Le village de Drodro en R.D.C vit depuis jeudi 3 avril au rythme du massacre de centaines de ses habitants. Alors que la presse internationale fait état de près de 1 000 morts, les observateurs de l’ONU, qui n’ont pas encore terminés leurs investigations, démentent avoir annoncé un tel bilan. Patricia Tome, directrice de l’information de la Mission des Nations Unies pour le Congo (MONUC) fait le point de la situation. Interview.
966 morts en trois heures selon RFI, 1 000 morts selon la BBC autant d’annonces infondées sur le massacre de Drodro, (République Démocratique du Congo) dans la presse internationale. Une semaine après la tuerie, la vérité sur ce massacre reste à établir. La MONUC ( Mission des Nations Unies pour le Congo), à pied d’oeuvre parle provisoirement de 300 morts. Sa commission d’enquête apportera un éclairage définitif sur ce massacre.
Afrik.com : Au lendemain des massacres de jeudi dernier à Drodro, différents chiffres contradictoires faisant état de la situation ont été relayés par la presse internationale. Qu’en est-il exactement du rapport de la MONUC ?
Patricia Tome : Nous avons lu comme vous dans la presse internationale que la MONUC a annoncé 1 000 morts, ou 966 en trois heures, mais rien de tout ça n’a été confirmé par nos enquêteurs. Les massacres n’ont pas eu lieu qu’à Drodro, mais dans 14 autres petites localités autour. Je me demande bien comment en aussi peu de temps, nos inspecteurs auraient pu établir le bilan de ces massacres. Les chiffres avancés dans la presse internationale, ne sont que des allégations. La MONUC s’est rendu dans trois localités. Après 4 heures sur le terrain, les premiers rapports font état de 250 morts. Nos experts, en conjonction avec le Haut Commissariat des Droits de l’Homme de Genève, retourneront sur les lieux pour déterminer avec précision les circonstances de ce massacre. Cette commission pluridisciplinaire rendra son rapport dans trois semaines.
Afrik.com : Qui est à l’origine de ce nouveau massacre ?
Patricia Tome : Il est encore très tôt pour établir avec certitude l’identité de ces assaillants.
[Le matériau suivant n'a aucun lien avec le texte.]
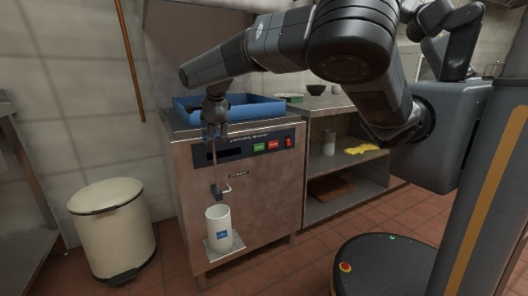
Mais vous savez, Drodro fait partie de la province d’Ituri, zone stratégique convoitée pour son sous-sol. Et les conflits qui y ont lieu sont à la fois inter ethniques et sous régionaux.
Afrik.com : L’Ouganda et le Rwanda seraient-ils impliqués ?
Patricia Tome : Les responsabilités ne sont pas encore établies, mais ces deux pays frontaliers, ont bien à un moment ou à un autre été présents dans les conflits dans cette partie du pays. En effet, pour le contrôle de la province, de part et d’autre de Bunia, ( nord est, frontière ougandaise) les Hemmas et les Lendus s’affrontent régulièrement. De même, au niveau de la sous région, l’Ouganda et le Rwanda au travers des milices de l’Union Patriotique du Congo ( UPC ), dont il se servent ont bien une part de responsabilité, qu’il reste à établir. Dans ce conflit, je tiens à préciser qu’il n’y a pas d’un côté des victimes et de l’autre des bourreaux. La tâche est d’autant plus difficile que la MONUC ne dispose pas de forces sur le terrain. Nous avons juste des observateurs pour accompagner le processus de paix.
Afrik.com : Ce nouveau massacre ne compromet-il pas la paix en R.D.C ?
Patricia Tome : Il est évident que ces massacres ne sont pas faits pour réjouir. Ils interviennent au lendemain de la signature des accords de paix signés en Afrique du Sud entre le président Kabila et les rebelles. Il est à espérer que les chefs de guerre se plient au processus de paix. Les forces armées étrangères présentes dans la région devront elles aussi se plier aux accords.